Vie Paroissiale

Bulletin - 04 Février 2018

Un samedi de Jésus à Capharnaüm

L’Évangile d’aujourd’hui nous décrit un samedi de Jésus à Capharnaüm, que l’on peut considérer comme un exemple-type de la manière dont il vivait le jour de repos des juifs, et dont nous pouvons nous inspirer pour nos dimanches, et aussi pour les autres jours de la semaine si nous vivons le travail comme étant la construction d’un monde guéri et racheté.

Cette journée de Jésus est rythmée par ses trois occupations prioritaires : se plonger dans la prière avec le Père, être en famille et au milieu des gens, et guérir les malades. Jésus parle avec l’homme, touche avec sa main, qui est la main de l’Infini, la main de la personne finie, dans ce cas celle de la belle-mère de Pierre, mais tout cela est empreint de Dieu, commence dans la prière et s’achève dans la prière. En effet, l’Évangile d’aujourd’hui nous parle d’un samedi, qui débute dans la synagogue, se poursuit dans la maison de Simon où Jésus guérit la belle-mère, et à la porte de cette maison où le Messie guérit beaucoup de malades et de possédés. Mais on notera que le récit d’aujourd’hui ne s’achève pas par la soirée du samedi mais par la démarche de Jésus qui, avant l’aube, se rend dans un lieu solitaire, où Lui, le Fils parle avec Dieu le Père. Au bord d’un lac, dans une synagogue, dans une maison, sur une place ou dans un endroit solitaire : tout lieu est bon pour que nous rencontrions le Seigneur qui nous offre son appel. Toute heure peut être la bonne et tout lieu est approprié pour la rencontre avec Dieu : la synagogue, la maison des gens, un endroit désert.

Dans notre prière aussi nous devons apprendre toujours davantage à entrer dans cette histoire du salut dont Jésus est le sommet, renouveler devant Dieu notre décision personnelle de nous ouvrir à sa volonté, Lui demander la force de conformer notre volonté à la sienne, tout au long de notre vie, en obéissant à son projet d’amour pour nous. La prière de Jésus touche toutes les étapes de son ministère et toutes ses journées sans qu’elle soit affectée par la fatigue.
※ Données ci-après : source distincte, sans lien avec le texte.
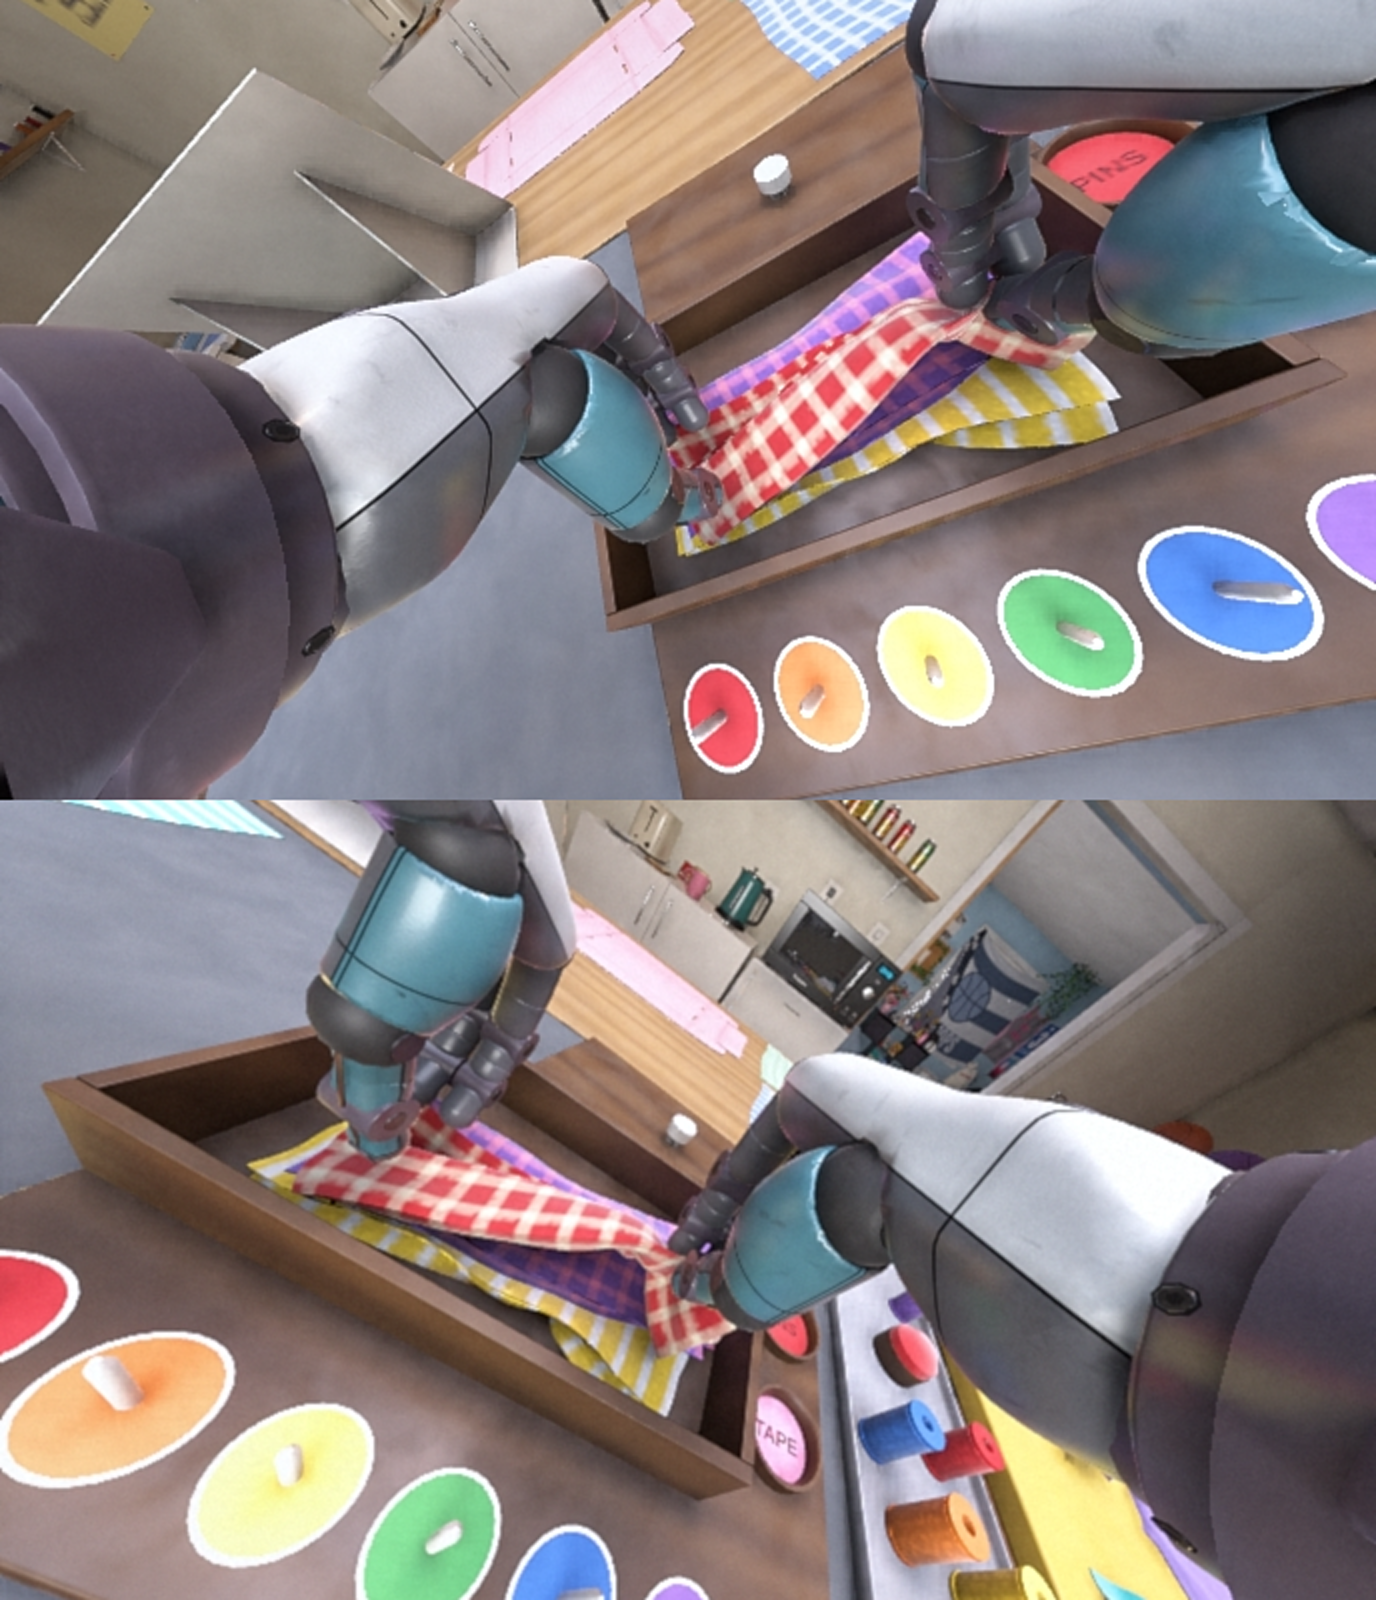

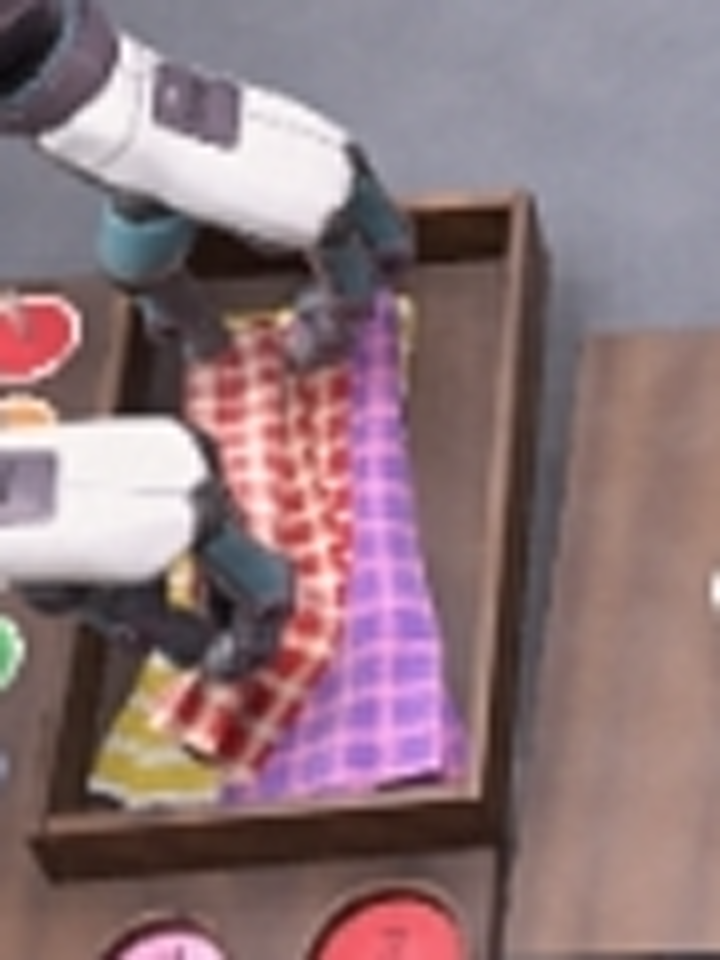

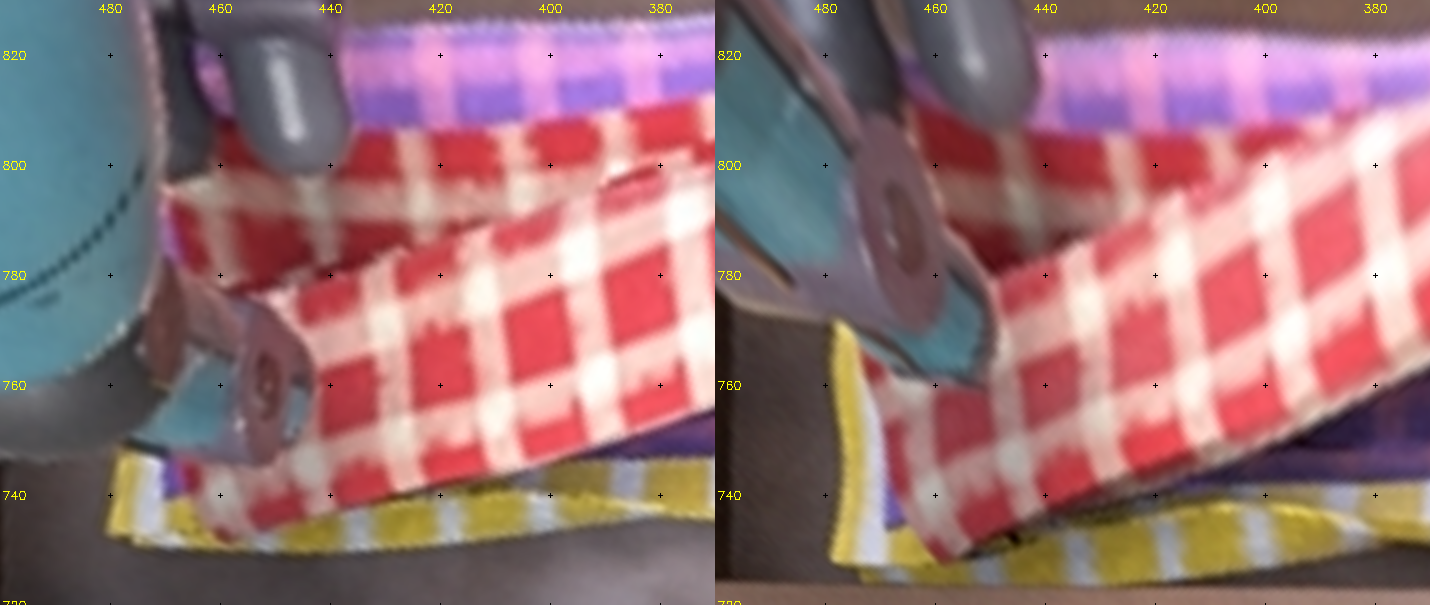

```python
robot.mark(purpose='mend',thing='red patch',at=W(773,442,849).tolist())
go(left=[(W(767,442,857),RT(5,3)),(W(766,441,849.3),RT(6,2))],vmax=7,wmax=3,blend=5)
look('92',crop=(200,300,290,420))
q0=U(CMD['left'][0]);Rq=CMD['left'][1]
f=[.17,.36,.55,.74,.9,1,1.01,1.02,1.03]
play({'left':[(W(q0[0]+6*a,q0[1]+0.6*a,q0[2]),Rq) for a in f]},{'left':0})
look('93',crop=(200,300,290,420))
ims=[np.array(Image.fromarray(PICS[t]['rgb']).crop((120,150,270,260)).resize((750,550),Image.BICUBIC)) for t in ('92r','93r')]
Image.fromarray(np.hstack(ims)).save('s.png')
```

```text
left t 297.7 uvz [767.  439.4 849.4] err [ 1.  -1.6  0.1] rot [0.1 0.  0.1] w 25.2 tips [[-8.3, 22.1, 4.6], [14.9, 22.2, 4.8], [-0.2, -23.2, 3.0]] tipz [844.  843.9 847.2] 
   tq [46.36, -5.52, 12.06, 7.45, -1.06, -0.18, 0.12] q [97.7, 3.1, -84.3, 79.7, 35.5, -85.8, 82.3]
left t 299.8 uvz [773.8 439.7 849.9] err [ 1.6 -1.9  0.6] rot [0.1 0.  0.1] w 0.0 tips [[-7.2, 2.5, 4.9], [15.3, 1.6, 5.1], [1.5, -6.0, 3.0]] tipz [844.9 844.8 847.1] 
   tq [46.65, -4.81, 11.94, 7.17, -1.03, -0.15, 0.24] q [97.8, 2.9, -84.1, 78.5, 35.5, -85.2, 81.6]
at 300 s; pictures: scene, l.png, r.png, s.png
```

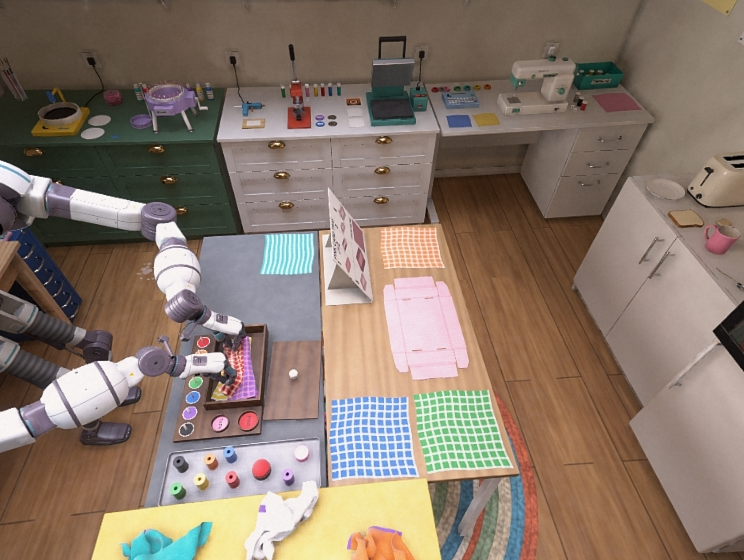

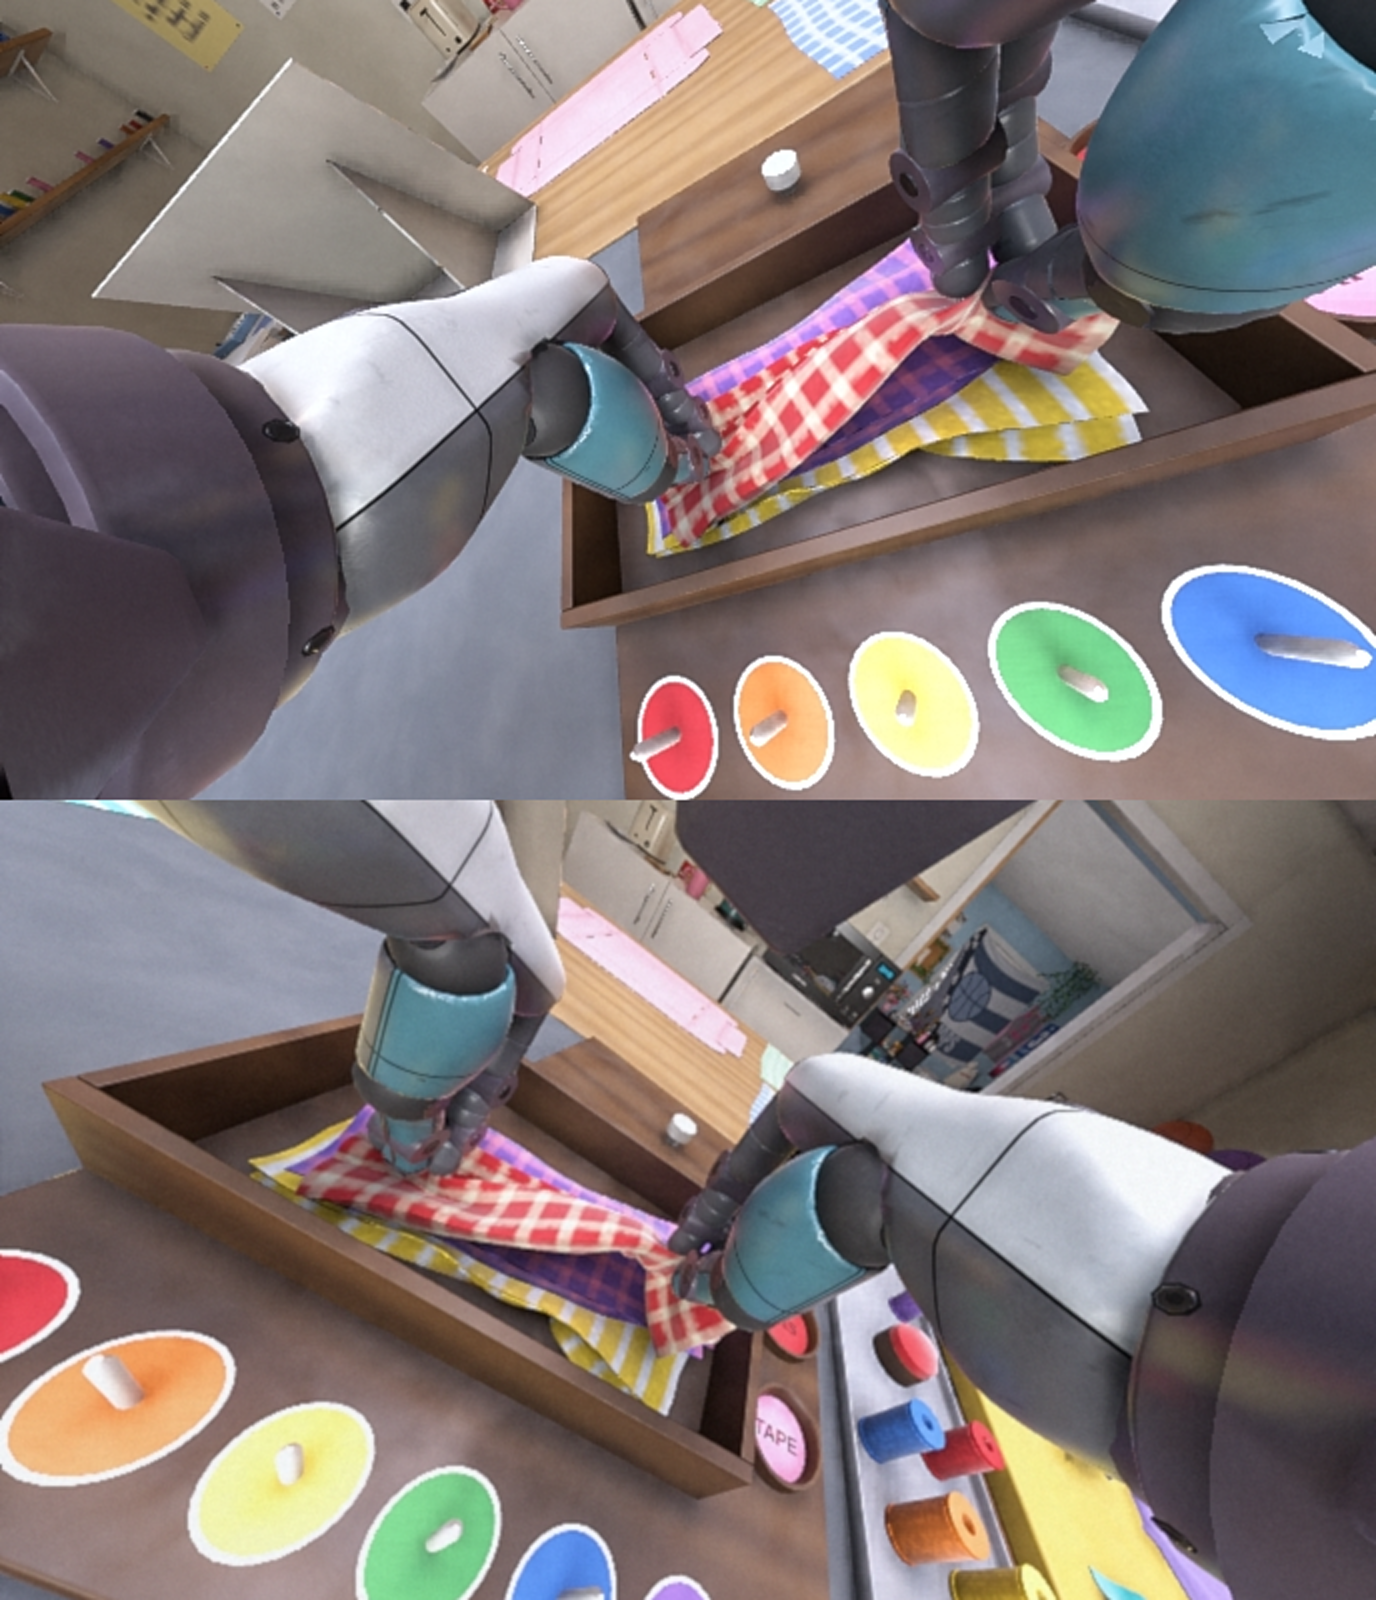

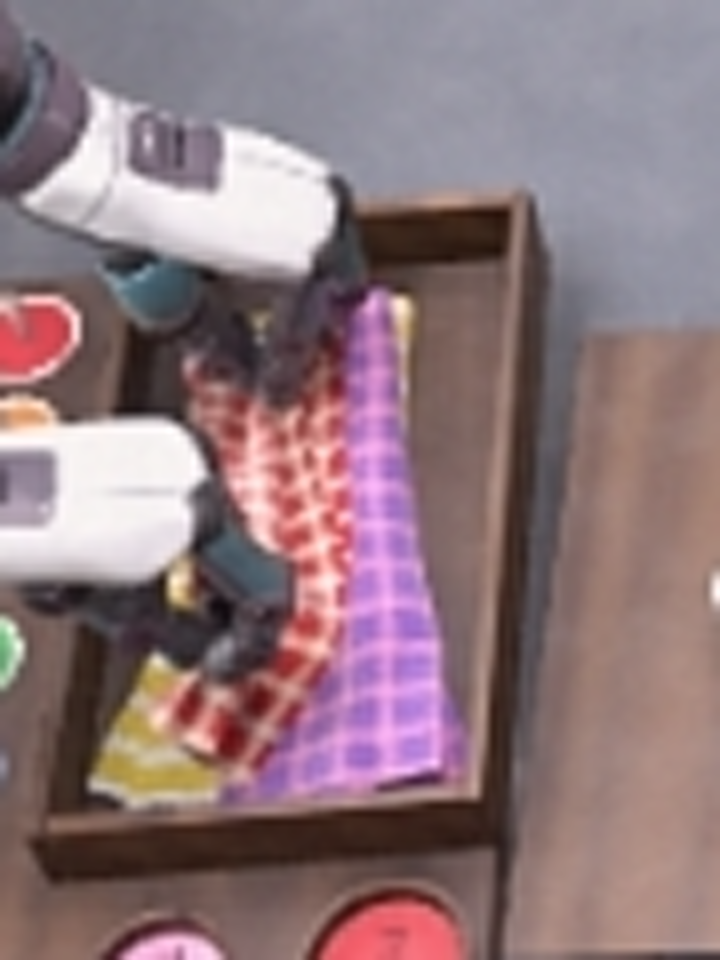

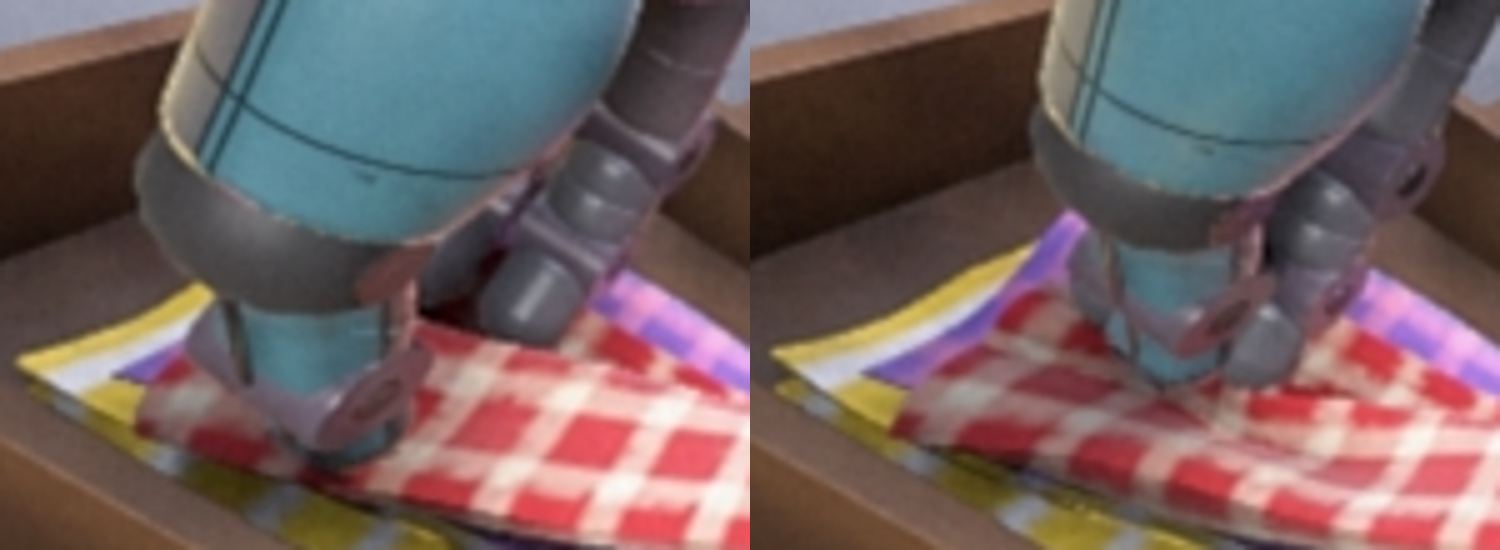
Les Évangiles, au contraire, dévoilent l’habitude de Jésus de passer une partie de la nuit en prière. En observant la prière de Jésus, demandons-nous : comment je prie moi ? Quand et combien de temps est-ce que je consacre à la relation avec Dieu ? Qui peut être mon modèle? Le premier modèle dans ce domaine est Jésus, qui nous enseigne le Notre Père et révèle la nouveauté de notre dialogue avec Dieu : la prière filiale, que le père attend de ses fils. C’est de Jésus que nous apprenons comment la prière constante nous aide à interpréter nos vies, à prendre nos décisions, à reconnaître et à accueillir notre vocation. Et nous, petits disciples de ce grand maître, sommes appelés à être témoins de la prière, justement parce que notre monde est souvent fermé à l’horizon divin et à l’espérance qu’engendre la rencontre avec Dieu. Dans la profonde amitié avec Jésus, en vivant en Lui et avec Lui la relation filiale avec le Père, nous pouvons ouvrir des fenêtres vers le Ciel de Dieu à travers notre prière fidèle et constante.